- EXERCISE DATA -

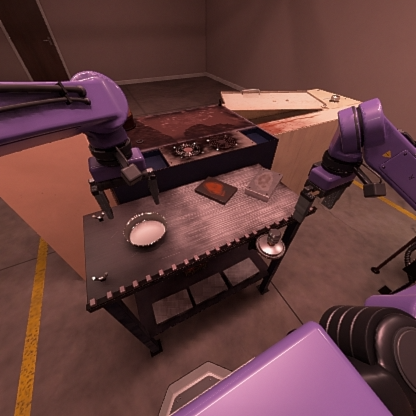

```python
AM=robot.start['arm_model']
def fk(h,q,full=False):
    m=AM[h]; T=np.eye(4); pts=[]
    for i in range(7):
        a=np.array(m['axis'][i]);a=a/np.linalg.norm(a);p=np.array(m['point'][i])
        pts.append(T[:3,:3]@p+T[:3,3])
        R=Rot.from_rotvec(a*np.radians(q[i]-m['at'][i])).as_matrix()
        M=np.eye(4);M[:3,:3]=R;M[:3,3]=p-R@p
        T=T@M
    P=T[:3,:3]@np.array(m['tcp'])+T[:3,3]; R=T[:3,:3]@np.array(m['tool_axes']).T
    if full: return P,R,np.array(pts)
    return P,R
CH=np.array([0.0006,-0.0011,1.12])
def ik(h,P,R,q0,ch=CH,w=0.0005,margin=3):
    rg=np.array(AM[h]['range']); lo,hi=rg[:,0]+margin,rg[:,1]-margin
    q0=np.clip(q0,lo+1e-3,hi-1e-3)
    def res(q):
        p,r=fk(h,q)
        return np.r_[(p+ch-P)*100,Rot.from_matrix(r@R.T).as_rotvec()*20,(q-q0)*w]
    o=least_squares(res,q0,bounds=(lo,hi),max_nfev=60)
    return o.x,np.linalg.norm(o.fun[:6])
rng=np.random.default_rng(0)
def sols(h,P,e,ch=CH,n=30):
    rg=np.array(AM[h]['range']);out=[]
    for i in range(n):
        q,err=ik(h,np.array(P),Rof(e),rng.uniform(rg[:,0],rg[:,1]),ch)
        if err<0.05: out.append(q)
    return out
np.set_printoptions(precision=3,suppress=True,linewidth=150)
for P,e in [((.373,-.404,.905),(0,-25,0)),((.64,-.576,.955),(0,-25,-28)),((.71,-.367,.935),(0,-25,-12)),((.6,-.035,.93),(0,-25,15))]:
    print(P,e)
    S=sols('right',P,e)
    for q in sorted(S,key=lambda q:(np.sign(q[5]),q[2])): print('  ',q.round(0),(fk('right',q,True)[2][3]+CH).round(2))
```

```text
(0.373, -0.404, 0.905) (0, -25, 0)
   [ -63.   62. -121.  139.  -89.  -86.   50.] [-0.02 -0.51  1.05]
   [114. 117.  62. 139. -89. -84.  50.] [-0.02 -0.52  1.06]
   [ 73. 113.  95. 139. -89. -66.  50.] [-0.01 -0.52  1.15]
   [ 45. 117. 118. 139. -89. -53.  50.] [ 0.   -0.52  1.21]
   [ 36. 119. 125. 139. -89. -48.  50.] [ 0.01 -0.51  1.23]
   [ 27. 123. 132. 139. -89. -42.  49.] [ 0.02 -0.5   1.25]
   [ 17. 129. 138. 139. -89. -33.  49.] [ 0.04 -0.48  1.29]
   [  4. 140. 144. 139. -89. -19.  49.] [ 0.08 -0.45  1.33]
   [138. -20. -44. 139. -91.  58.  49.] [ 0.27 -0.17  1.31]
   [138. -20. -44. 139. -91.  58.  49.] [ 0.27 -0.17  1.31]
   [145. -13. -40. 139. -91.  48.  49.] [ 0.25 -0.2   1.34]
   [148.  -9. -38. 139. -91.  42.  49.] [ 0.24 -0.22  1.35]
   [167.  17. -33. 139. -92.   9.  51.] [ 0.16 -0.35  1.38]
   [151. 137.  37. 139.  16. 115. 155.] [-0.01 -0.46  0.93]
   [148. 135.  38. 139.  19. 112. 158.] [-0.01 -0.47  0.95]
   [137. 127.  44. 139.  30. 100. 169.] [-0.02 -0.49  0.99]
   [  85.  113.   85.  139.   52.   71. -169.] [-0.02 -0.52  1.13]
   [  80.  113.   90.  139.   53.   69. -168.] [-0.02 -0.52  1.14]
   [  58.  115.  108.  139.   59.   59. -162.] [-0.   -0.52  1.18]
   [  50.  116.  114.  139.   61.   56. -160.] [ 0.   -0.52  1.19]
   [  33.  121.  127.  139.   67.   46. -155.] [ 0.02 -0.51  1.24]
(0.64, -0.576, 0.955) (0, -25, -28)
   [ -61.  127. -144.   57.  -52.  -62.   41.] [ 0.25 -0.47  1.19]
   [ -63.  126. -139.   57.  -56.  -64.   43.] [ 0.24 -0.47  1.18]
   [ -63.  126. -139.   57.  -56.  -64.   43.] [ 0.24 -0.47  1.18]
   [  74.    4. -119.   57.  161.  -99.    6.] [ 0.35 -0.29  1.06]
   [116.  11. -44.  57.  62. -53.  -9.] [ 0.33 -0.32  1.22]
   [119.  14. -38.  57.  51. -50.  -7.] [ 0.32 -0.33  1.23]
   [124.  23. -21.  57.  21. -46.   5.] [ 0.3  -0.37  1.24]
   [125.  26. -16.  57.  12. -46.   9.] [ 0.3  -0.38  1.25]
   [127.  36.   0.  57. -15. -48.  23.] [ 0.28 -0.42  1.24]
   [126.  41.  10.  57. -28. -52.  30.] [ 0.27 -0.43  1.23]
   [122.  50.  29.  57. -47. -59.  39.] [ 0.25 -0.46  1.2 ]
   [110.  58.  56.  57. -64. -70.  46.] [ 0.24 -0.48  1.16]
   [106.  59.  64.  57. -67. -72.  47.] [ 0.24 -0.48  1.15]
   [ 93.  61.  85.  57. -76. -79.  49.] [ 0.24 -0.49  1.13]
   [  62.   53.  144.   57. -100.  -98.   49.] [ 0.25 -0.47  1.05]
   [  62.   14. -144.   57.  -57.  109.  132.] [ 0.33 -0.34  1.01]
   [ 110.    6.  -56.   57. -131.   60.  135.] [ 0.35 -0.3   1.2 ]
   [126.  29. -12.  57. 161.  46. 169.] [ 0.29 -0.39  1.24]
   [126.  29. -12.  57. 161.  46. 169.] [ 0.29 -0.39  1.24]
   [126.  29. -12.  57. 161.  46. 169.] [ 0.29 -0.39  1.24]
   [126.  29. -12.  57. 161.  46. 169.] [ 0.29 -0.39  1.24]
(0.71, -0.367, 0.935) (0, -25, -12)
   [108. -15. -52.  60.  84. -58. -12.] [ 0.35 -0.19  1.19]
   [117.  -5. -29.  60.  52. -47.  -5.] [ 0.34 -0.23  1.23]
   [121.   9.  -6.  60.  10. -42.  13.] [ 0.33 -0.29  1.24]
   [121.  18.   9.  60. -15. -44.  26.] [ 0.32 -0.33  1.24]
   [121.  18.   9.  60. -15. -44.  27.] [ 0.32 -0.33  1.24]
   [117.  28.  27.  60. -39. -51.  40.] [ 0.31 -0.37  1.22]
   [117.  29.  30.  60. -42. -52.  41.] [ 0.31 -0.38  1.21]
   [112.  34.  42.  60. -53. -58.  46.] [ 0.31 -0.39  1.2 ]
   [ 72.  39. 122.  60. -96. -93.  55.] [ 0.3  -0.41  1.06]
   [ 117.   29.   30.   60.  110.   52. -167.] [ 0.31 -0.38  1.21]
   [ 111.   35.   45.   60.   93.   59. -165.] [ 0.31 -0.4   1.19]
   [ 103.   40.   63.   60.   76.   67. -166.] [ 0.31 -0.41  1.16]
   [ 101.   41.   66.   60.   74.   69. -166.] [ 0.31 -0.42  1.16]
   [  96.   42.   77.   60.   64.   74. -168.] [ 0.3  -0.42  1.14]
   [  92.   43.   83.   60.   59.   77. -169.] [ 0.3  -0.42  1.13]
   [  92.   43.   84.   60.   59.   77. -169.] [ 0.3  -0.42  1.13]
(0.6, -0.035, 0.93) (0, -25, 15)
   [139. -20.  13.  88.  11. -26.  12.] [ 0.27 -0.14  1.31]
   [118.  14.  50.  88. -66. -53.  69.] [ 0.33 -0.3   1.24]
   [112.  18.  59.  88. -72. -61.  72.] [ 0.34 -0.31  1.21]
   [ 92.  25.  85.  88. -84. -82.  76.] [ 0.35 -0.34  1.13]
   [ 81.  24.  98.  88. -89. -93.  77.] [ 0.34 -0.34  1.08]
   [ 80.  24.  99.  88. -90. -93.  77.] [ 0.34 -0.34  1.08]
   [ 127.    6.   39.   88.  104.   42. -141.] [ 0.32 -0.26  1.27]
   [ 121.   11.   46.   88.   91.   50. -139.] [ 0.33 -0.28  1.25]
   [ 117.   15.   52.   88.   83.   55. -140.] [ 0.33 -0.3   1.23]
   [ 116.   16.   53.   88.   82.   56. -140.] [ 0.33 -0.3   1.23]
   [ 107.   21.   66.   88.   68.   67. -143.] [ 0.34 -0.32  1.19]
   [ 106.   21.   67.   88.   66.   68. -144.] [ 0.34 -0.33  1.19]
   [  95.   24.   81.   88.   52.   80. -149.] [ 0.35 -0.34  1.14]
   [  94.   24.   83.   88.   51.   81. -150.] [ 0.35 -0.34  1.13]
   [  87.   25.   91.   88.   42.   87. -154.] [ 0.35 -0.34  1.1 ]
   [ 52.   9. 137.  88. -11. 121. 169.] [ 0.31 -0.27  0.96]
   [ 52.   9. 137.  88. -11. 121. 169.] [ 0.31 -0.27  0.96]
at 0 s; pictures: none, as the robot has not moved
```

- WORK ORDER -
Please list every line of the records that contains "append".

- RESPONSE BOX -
        pts.append(T[:3,:3]@p+T[:3,3])
        if err<0.05: out.append(q)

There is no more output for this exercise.